= Adolf Bogstad =

Norwegian resistance member (1920–1945)

Adolf Bogstad (22 April 1920 – 13 February 1945) was a Norwegian resistance member who was killed during the occupation of Norway by Nazi Germany.

He was born and lived in Østre Aker. During the occupation of Norway by Nazi Germany, he became involved in Hjemmefronten in 1940 and Milorg in 1941. He was involved in weapons transport and the illegal press, and became the leader of District 13. His last action was Aksjon smør, in which Milorg men stole foodstuffs from two warehouses, one in the street Tollbugata belonging to German forces, and one in the street Skippergata belonging to Arbeidstjenesten. The foodstuffs were distributed to Milorg men who hid in the forests surrounding Oslo.
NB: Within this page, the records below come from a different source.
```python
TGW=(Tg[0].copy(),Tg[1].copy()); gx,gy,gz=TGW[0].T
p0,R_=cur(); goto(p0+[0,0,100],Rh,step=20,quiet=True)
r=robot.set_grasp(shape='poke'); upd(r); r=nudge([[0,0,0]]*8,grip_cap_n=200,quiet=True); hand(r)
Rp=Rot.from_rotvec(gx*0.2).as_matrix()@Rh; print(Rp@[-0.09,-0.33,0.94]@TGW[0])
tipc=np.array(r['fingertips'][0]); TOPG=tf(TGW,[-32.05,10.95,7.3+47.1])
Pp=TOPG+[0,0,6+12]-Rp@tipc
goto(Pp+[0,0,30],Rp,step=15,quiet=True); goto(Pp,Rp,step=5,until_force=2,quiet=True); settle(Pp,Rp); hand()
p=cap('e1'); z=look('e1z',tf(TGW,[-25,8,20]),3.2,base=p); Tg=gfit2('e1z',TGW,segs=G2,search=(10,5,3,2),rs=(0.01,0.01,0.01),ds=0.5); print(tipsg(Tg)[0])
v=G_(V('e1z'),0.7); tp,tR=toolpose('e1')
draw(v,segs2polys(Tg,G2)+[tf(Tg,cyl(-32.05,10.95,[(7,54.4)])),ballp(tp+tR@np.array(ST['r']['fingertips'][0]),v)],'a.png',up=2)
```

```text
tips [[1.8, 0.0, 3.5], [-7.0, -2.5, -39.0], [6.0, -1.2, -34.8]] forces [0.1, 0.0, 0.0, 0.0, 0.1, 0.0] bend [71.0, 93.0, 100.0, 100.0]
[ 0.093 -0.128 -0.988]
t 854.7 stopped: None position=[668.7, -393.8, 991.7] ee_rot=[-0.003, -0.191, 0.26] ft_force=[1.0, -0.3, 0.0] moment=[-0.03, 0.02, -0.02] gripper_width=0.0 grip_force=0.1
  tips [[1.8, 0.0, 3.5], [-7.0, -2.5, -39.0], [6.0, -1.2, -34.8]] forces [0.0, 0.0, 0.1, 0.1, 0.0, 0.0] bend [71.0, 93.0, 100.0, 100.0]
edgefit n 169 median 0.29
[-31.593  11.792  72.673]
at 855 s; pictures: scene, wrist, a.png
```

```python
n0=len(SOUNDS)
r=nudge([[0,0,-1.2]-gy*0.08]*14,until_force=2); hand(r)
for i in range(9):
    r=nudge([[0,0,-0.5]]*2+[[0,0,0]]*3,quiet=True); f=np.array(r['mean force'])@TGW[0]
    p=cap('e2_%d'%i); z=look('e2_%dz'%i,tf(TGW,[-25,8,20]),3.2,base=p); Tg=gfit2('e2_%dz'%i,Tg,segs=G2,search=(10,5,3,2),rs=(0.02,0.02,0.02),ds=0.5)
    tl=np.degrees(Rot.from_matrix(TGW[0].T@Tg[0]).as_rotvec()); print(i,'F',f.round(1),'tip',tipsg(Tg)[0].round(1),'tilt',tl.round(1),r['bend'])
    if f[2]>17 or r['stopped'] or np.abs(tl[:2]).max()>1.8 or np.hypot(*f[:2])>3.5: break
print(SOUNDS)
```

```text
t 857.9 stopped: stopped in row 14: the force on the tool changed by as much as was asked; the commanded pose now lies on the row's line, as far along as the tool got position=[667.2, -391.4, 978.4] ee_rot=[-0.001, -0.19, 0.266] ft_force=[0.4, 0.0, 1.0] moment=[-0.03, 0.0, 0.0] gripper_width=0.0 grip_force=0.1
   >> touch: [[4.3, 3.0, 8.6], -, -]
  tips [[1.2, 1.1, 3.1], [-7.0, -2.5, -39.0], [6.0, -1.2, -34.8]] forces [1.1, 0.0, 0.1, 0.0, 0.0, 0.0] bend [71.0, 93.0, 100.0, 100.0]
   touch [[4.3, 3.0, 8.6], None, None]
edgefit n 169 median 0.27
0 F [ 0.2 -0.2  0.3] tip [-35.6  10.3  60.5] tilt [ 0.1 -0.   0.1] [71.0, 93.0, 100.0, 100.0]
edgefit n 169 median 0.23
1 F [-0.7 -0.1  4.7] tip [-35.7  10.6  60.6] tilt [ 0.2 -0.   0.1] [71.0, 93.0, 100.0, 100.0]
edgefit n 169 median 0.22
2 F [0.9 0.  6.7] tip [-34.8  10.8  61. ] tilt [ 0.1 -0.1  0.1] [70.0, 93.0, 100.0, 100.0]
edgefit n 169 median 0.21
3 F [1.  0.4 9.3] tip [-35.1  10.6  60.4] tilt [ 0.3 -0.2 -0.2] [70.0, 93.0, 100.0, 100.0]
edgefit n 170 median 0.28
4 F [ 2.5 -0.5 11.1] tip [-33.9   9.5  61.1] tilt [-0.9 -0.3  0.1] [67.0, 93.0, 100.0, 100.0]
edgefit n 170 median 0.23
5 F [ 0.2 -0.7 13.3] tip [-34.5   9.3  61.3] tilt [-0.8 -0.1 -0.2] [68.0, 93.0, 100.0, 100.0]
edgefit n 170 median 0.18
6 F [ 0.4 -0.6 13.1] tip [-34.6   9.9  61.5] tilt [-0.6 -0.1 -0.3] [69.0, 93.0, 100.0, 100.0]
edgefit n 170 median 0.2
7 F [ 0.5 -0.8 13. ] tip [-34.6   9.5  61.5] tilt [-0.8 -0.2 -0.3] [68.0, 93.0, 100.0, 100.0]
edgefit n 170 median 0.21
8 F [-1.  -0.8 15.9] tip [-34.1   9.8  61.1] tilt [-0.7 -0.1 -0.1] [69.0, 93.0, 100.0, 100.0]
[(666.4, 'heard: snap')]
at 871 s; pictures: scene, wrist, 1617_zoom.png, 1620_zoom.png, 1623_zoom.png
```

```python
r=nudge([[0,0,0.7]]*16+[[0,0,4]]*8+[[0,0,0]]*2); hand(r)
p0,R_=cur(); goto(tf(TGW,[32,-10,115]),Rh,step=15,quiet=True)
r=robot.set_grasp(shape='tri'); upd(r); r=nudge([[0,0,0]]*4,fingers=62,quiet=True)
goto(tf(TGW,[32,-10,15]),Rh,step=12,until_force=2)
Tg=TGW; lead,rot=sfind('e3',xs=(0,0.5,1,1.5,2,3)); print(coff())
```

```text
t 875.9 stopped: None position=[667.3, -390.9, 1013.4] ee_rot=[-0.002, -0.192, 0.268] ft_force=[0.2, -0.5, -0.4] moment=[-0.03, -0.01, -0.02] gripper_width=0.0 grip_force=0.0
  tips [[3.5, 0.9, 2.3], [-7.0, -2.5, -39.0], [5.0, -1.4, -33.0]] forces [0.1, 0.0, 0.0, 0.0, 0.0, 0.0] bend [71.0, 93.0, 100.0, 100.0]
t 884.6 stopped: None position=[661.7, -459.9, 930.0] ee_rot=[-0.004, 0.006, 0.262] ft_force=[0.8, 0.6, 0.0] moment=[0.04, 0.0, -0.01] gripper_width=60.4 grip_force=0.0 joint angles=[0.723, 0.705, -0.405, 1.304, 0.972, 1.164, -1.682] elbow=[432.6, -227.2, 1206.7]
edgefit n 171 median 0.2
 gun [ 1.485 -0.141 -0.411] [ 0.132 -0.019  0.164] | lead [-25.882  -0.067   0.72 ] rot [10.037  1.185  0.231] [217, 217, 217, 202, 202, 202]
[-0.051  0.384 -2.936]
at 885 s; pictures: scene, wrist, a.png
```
On the next day, Bogstad was going to plan the next action, together with Frank Olsen and Storm Weinholdt, in the latter's home at Kampen. Before either of these arrived, two Gestapo officers, one German and one Norwegian, arrived in the Weinholdt family's home to check on Storm Weinholdt's brother Kjell. As Kjell was not home either, the Gestapo officers waited in the living room. Bogstad and Storm Weinholdt soon arrived, and while the Gestapo officers became suspicious of the rendez-vous, the men stated that they were planning an outdoors trip. They were searched, and knew that they had to leave before Frank Olsen showed up, as Olsen carried important documents which would compromise them. When Olsen did arrive, the Gestapo officers understood the situation, and held the three resistance members, guns pointed. Adolf Bogstad tried to escape through the front door, but were shot twice in the back; one shot from each of the officers. Since he did not die, he was shot twice in the back of the head by the German officer.

Together with eight other resistance members—Erik Bruun, Henry Gundersen, Arvid Hansen, Ingolf Nordstrøm, Kåre Olafsen, Frank Olsen, Kjell Ramberg and Storm Weinholdt—he is commemorated with a memorial stone at Sarabråten in Østmarka.